助けもこない、音も外には聞こえない、ここには二人しかいない。そして俺が快楽を求めているのなら……
最初からなんの問題もないのだ。
ならばもう、とこ呑この人の……玩具になろう。
「どうしたの?急に静かになって」
顔を近づけてきた一ノ瀬さん。その表情は狂気だ。
「一ノ瀬さん……俺も…とっくに狂ってたのかも知れませんね」
吐くようにいえば、一ノ瀬さんはさらに接近して俺にキスをした。
短く。
「そうだね、遙。

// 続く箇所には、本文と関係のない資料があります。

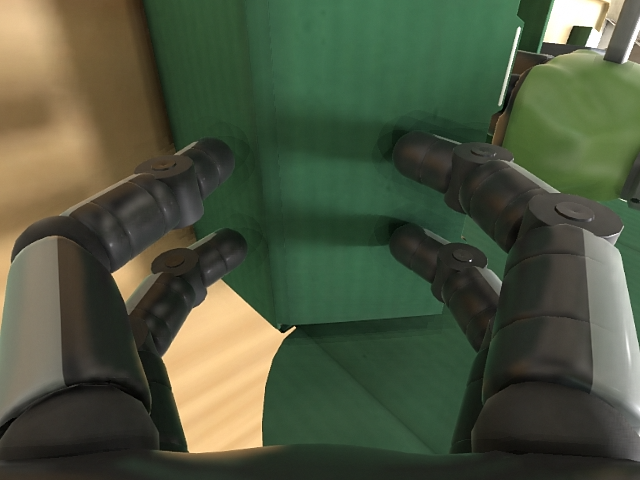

最初から君は狂っていたよ、気持ち悪いくらいにね」
最初から狂っていた。
そう考えてしまったらもう、今この行為を辞めたところで何にもならない。
辞めたら何かを失うのではないか。そんな錯覚にさえ陥る。
「激しくていい、だから…………俺を壊して…」
結論はこうだ。
もう壊してほしい。体も心も一度壊して、そして一ノ瀬さんの好きなようにすればいい。
「初めからそのつもりだよ、遙」
ニヤリと笑う一ノ瀬さんを、気持ち悪いと思うこともなくなっていた。